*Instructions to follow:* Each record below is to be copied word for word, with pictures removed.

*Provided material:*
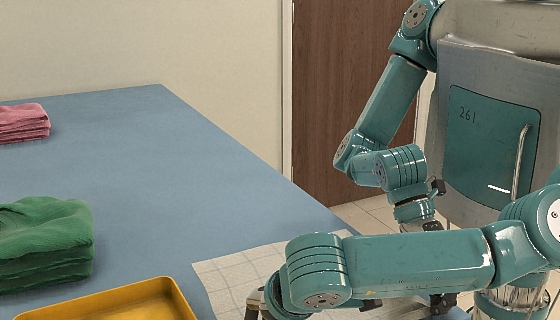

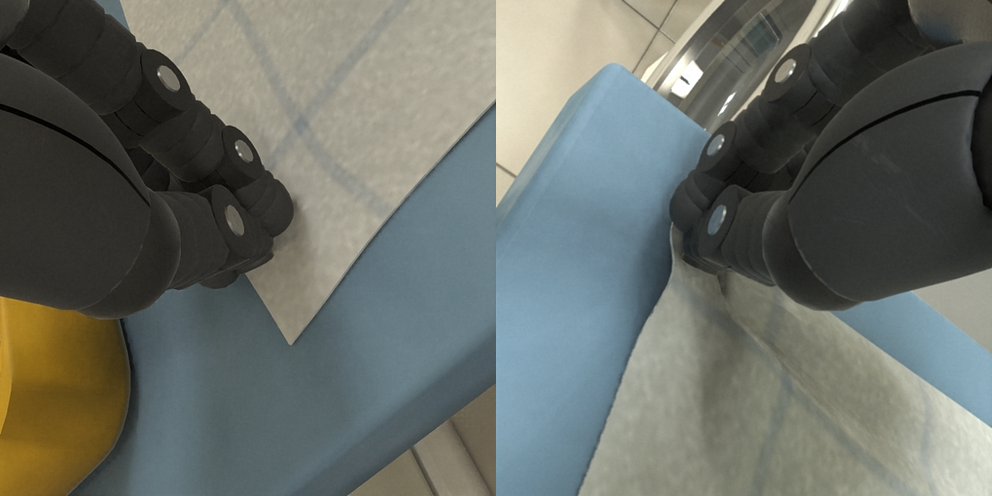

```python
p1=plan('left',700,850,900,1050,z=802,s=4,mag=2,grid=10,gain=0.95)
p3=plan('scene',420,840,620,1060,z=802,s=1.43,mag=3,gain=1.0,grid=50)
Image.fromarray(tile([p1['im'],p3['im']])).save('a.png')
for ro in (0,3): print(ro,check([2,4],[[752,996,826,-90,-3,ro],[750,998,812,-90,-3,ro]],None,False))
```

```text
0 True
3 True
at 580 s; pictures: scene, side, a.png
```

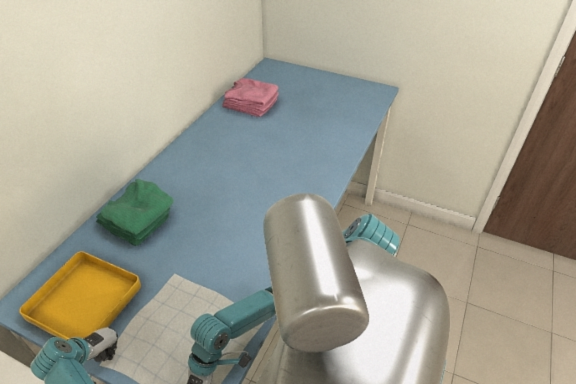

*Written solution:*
```python
p1=plan('left',700,850,900,1050,z=802,s=4,mag=2,grid=10,gain=0.95)
p3=plan('scene',420,840,620,1060,z=802,s=1.43,mag=3,gain=1.0,grid=50)
Image.fromarray(tile([p1['im'],p3['im']])).save('a.png')
for ro in (0,3): print(ro,check([2,4],[[752,996,826,-90,-3,ro],[750,998,812,-90,-3,ro]],None,False))
```

```text
0 True
3 True
at 580 s; pictures: scene, side, a.png
```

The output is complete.